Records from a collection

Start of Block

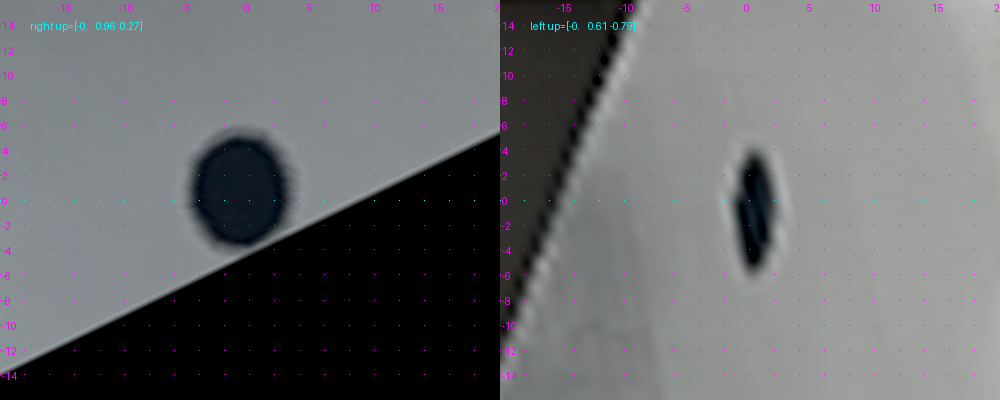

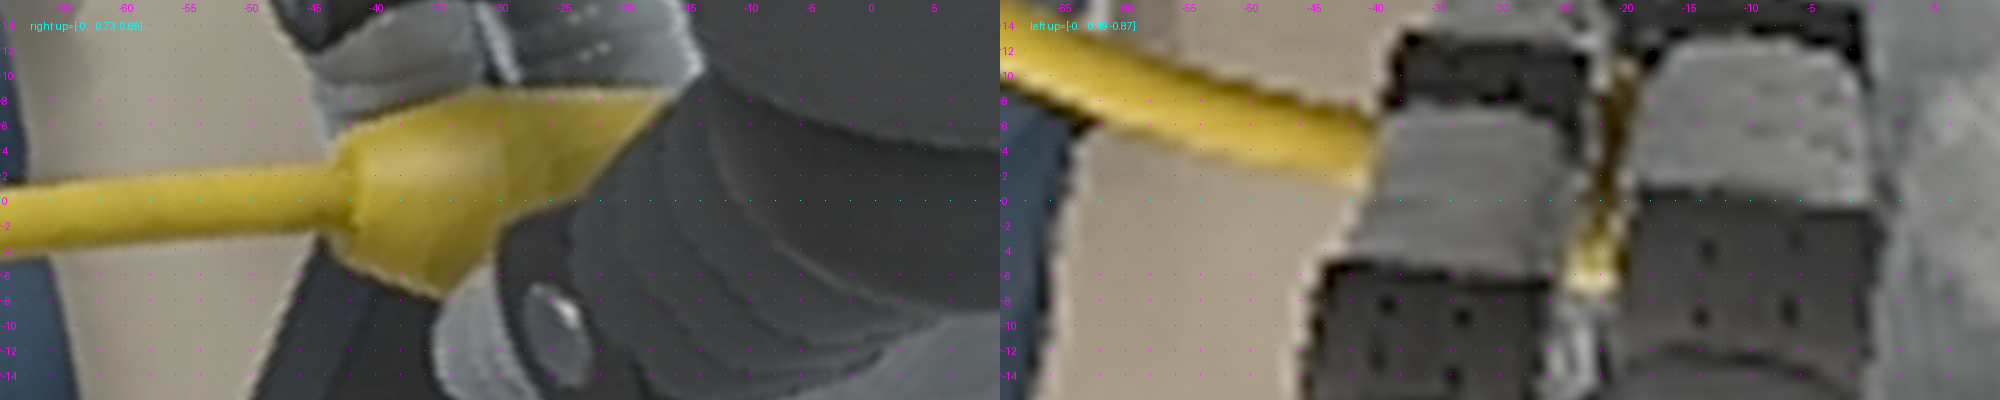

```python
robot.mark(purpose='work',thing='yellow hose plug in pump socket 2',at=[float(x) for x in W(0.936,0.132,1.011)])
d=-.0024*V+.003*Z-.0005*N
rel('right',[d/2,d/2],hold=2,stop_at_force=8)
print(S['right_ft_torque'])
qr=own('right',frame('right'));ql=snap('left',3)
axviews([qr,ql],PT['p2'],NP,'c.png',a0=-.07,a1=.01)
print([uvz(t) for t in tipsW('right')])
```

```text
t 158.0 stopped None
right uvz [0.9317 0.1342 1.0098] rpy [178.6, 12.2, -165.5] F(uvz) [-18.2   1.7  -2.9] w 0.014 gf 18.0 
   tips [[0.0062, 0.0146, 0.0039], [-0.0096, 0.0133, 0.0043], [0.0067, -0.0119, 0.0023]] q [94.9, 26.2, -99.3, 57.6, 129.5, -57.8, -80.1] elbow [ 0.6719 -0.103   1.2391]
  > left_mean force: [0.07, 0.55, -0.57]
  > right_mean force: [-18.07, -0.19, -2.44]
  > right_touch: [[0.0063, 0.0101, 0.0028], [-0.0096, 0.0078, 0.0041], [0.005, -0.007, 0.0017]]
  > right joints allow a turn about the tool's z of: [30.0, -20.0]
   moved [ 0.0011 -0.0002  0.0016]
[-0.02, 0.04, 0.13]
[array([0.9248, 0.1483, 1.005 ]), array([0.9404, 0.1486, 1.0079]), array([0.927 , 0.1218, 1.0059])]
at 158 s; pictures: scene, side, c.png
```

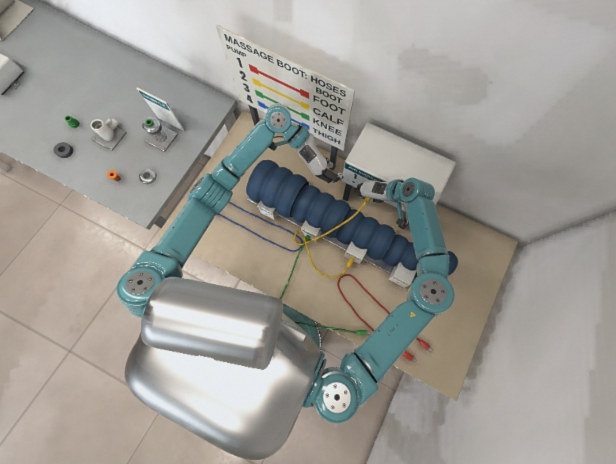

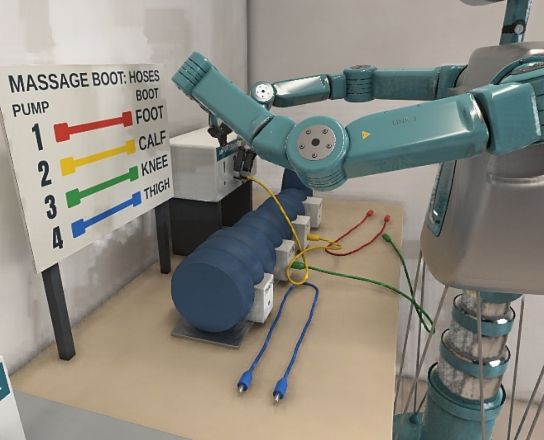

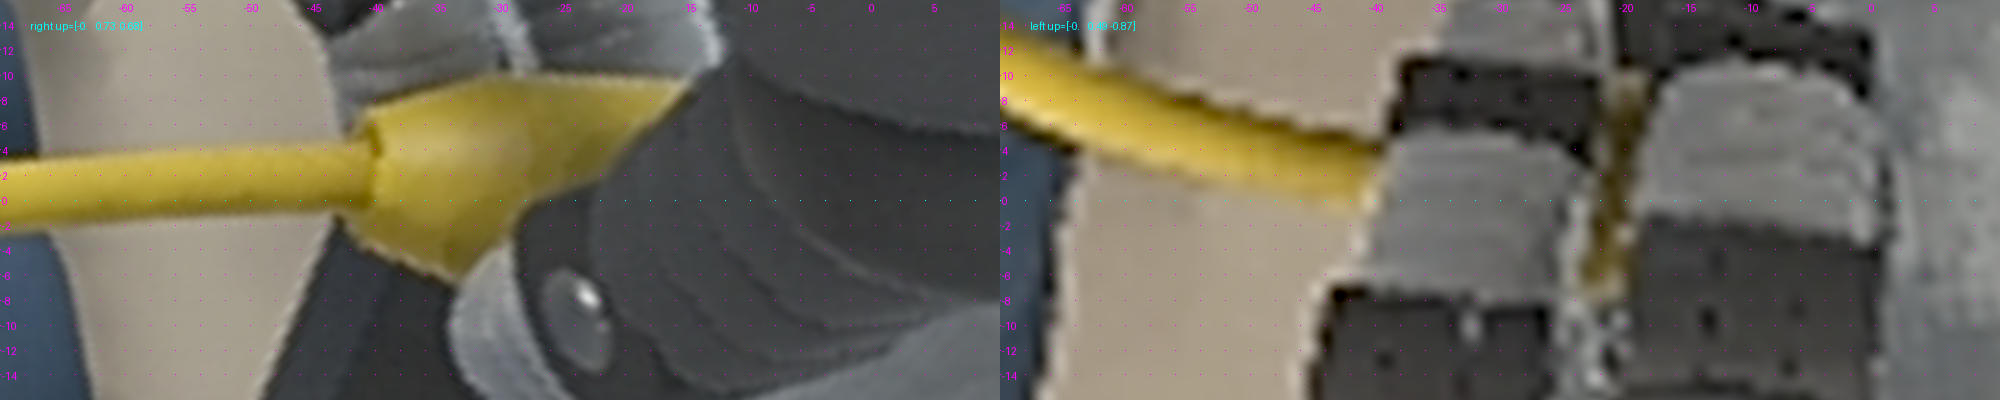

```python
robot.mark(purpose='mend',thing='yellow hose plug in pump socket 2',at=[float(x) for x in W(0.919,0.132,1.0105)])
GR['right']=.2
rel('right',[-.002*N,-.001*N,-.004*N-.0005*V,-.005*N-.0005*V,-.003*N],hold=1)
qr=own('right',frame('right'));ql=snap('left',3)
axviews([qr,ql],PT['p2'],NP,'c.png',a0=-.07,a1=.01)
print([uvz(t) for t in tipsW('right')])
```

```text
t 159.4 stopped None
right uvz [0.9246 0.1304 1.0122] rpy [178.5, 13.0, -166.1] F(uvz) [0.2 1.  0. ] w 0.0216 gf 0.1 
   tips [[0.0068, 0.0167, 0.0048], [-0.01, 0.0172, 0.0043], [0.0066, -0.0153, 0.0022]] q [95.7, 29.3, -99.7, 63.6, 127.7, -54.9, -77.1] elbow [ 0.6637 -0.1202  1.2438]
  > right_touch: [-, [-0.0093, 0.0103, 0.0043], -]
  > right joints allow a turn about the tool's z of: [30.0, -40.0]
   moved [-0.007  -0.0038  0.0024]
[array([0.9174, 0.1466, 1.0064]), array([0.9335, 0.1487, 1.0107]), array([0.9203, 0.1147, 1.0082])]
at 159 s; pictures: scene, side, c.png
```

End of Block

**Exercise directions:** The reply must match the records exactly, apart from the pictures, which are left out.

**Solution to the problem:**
```python
robot.mark(purpose='work',thing='yellow hose plug in pump socket 2',at=[float(x) for x in W(0.936,0.132,1.011)])
d=-.0024*V+.003*Z-.0005*N
rel('right',[d/2,d/2],hold=2,stop_at_force=8)
print(S['right_ft_torque'])
qr=own('right',frame('right'));ql=snap('left',3)
axviews([qr,ql],PT['p2'],NP,'c.png',a0=-.07,a1=.01)
print([uvz(t) for t in tipsW('right')])
```

```text
t 158.0 stopped None
right uvz [0.9317 0.1342 1.0098] rpy [178.6, 12.2, -165.5] F(uvz) [-18.2   1.7  -2.9] w 0.014 gf 18.0 
   tips [[0.0062, 0.0146, 0.0039], [-0.0096, 0.0133, 0.0043], [0.0067, -0.0119, 0.0023]] q [94.9, 26.2, -99.3, 57.6, 129.5, -57.8, -80.1] elbow [ 0.6719 -0.103   1.2391]
  > left_mean force: [0.07, 0.55, -0.57]
  > right_mean force: [-18.07, -0.19, -2.44]
  > right_touch: [[0.0063, 0.0101, 0.0028], [-0.0096, 0.0078, 0.0041], [0.005, -0.007, 0.0017]]
  > right joints allow a turn about the tool's z of: [30.0, -20.0]
   moved [ 0.0011 -0.0002  0.0016]
[-0.02, 0.04, 0.13]
[array([0.9248, 0.1483, 1.005 ]), array([0.9404, 0.1486, 1.0079]), array([0.927 , 0.1218, 1.0059])]
at 158 s; pictures: scene, side, c.png
```




```python
robot.mark(purpose='mend',thing='yellow hose plug in pump socket 2',at=[float(x) for x in W(0.919,0.132,1.0105)])
GR['right']=.2
rel('right',[-.002*N,-.001*N,-.004*N-.0005*V,-.005*N-.0005*V,-.003*N],hold=1)
qr=own('right',frame('right'));ql=snap('left',3)
axviews([qr,ql],PT['p2'],NP,'c.png',a0=-.07,a1=.01)
print([uvz(t) for t in tipsW('right')])
```

```text
t 159.4 stopped None
right uvz [0.9246 0.1304 1.0122] rpy [178.5, 13.0, -166.1] F(uvz) [0.2 1.  0. ] w 0.0216 gf 0.1 
   tips [[0.0068, 0.0167, 0.0048], [-0.01, 0.0172, 0.0043], [0.0066, -0.0153, 0.0022]] q [95.7, 29.3, -99.7, 63.6, 127.7, -54.9, -77.1] elbow [ 0.6637 -0.1202  1.2438]
  > right_touch: [-, [-0.0093, 0.0103, 0.0043], -]
  > right joints allow a turn about the tool's z of: [30.0, -40.0]
   moved [-0.007  -0.0038  0.0024]
[array([0.9174, 0.1466, 1.0064]), array([0.9335, 0.1487, 1.0107]), array([0.9203, 0.1147, 1.0082])]
at 159 s; pictures: scene, side, c.png
```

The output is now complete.